SNP calling for individual K. pneumoniae isolates was performed by aligning the whole-genome sequencing reads for these isolates to the KPNIH1 reference genome and calling SNPs using SNIPPY v3.2 with default settings (https://github.com/tseemann/snippy). Identified SNPs were validated by Sanger sequencing. In addition to the SNPs reported in Additional file 5 a, there were 3 SNPs inherent to MKP103 that presumably occurred during the growth and selection for deletion of the blaKPC gene from KPNIH1. These 3 SNPs, which were present in all evolved strains, included a missense SNP in KPNIH1_08215 (hypothetical protein), a synonymous SNP in KPNIH1_09140 (lipid transporter ATP-binding/permease), and a synonymous SNP in KPNIH1_09495 (gamma-glutamylputrescine synthetase).

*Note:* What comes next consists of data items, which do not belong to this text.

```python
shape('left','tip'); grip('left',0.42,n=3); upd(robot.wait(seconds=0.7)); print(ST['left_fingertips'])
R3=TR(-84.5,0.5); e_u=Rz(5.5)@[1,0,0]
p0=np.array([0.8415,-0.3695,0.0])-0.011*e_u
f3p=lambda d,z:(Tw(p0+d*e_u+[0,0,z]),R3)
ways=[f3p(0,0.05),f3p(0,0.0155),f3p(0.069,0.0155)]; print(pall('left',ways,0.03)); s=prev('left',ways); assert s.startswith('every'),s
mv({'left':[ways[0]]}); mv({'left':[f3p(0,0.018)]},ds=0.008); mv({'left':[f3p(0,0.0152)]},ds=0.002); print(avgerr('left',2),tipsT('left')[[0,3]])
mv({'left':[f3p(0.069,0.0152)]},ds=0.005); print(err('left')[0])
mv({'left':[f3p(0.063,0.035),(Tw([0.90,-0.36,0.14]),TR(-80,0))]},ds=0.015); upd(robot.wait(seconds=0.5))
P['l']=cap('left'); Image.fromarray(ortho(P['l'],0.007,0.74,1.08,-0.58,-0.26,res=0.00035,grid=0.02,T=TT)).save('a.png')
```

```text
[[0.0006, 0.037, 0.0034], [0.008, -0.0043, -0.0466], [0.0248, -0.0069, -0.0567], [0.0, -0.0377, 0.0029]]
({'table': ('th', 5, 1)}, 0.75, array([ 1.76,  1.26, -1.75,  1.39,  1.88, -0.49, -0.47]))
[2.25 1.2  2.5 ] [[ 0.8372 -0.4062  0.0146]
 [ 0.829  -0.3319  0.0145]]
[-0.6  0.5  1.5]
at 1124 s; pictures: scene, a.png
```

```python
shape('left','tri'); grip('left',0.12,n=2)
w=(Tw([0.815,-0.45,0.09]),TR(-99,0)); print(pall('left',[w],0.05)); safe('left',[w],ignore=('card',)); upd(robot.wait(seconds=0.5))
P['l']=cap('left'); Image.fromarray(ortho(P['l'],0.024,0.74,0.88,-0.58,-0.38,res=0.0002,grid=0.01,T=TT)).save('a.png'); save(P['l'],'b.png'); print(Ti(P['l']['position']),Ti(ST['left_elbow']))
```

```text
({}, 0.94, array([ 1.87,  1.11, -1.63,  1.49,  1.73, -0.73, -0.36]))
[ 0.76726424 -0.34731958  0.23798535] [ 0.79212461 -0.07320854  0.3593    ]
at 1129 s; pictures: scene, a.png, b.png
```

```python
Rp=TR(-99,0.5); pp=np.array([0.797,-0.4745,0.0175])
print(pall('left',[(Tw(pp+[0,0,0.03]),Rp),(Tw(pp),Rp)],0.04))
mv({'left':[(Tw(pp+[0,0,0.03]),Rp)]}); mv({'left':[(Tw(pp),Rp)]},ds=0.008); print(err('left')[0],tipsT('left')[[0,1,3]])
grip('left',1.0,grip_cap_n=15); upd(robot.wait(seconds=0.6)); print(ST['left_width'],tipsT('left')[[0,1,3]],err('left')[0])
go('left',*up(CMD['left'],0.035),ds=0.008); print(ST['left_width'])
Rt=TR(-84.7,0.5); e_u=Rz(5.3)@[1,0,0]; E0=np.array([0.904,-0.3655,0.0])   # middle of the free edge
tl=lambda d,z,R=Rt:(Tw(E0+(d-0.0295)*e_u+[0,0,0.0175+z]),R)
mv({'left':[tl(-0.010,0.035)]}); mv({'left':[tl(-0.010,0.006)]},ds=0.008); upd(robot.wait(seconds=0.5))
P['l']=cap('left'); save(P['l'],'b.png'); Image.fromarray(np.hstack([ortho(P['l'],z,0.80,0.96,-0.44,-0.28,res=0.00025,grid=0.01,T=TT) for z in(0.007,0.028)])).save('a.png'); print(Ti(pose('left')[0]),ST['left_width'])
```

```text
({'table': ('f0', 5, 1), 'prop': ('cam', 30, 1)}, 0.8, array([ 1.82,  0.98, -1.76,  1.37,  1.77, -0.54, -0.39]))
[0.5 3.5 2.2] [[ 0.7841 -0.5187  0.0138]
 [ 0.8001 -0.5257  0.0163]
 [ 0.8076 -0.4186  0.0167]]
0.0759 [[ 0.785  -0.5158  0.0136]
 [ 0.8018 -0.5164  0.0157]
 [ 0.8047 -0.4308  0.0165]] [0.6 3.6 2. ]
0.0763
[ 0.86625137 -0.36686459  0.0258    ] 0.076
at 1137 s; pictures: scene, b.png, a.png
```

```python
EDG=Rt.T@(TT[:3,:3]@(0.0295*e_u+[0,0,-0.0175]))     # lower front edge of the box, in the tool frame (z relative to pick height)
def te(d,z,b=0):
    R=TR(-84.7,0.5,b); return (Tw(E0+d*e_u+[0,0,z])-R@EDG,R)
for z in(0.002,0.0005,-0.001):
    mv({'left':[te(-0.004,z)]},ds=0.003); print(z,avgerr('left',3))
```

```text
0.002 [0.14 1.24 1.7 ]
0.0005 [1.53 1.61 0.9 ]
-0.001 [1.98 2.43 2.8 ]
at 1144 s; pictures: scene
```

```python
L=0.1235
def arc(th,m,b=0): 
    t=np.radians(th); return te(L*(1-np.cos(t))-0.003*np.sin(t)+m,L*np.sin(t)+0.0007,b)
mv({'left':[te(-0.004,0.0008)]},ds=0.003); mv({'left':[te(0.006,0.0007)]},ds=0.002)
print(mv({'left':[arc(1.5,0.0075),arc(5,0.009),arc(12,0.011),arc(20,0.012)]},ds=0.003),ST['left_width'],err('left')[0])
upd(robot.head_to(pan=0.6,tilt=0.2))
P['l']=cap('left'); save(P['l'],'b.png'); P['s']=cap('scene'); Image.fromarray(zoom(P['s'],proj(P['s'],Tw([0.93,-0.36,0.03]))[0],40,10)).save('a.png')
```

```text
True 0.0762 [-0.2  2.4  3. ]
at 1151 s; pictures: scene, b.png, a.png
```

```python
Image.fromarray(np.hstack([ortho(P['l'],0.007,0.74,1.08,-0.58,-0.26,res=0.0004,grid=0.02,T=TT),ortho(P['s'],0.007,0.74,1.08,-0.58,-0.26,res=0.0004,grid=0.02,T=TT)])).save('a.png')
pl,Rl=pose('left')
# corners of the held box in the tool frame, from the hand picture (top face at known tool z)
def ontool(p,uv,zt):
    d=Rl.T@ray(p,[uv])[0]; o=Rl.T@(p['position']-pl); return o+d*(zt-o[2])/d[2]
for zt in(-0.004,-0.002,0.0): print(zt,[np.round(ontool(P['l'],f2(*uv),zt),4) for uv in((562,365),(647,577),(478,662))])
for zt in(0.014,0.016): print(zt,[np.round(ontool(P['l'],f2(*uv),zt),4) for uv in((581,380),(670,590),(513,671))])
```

SNPs were named according to the Human Genome Variation Society (HGVS) nomenclature [76].

For metagenomic SNP calling, allelic frequencies of SNPs from the sequencing of plate swipes were determined using bam-readcount (https://github.com/genome/bam-readcount). Briefly, reads were aligned to the KPNIH1 reference genome using bowtie2 [77], and the resulting sam file was converted into a bam file, sorted, indexed, and input into bam-readcount. Additionally, the known SNP locations for each lineage that had been observed using SNIPPY for isolate genomes were also input into bam-readcount to extract allelic frequencies for these SNPs in each plate swipe. Sequencing depth of the 5 xylR SNP locations was between 209 and 293 reads.

Statistics

For normally distributed data, a two-tailed t-test was used to compare 2 groups, whereas multiple groups were compared using one-way ANOVA followed by a post-hoc Dunnett’s test to compare treatment groups against a control group. For non-normally distributed data, an unpaired Mann-Whitney U test or paired Wilcoxon signed-rank test was used to compare 2 groups, whereas multiple groups were compared using the Kruskal-Wallis H test followed by pairwise Mann-Whitney U tests to compare each treatment group against a control group. Correction for multiple testing was performed using the Benjamini-Hochberg method when the number of tests exceeded 20; otherwise, Bonferroni correction was used. Significance for categorical variables (e.g., outgrowth versus no outgrowth) was determined using Fisher’s exact test with Hommel correction for multiple testing against a control group. PERMANOVA was calculated using the Adonis function in the R package vegan. Normality was assessed using the Shapiro-Wilk test. All statistical analyses were performed in R.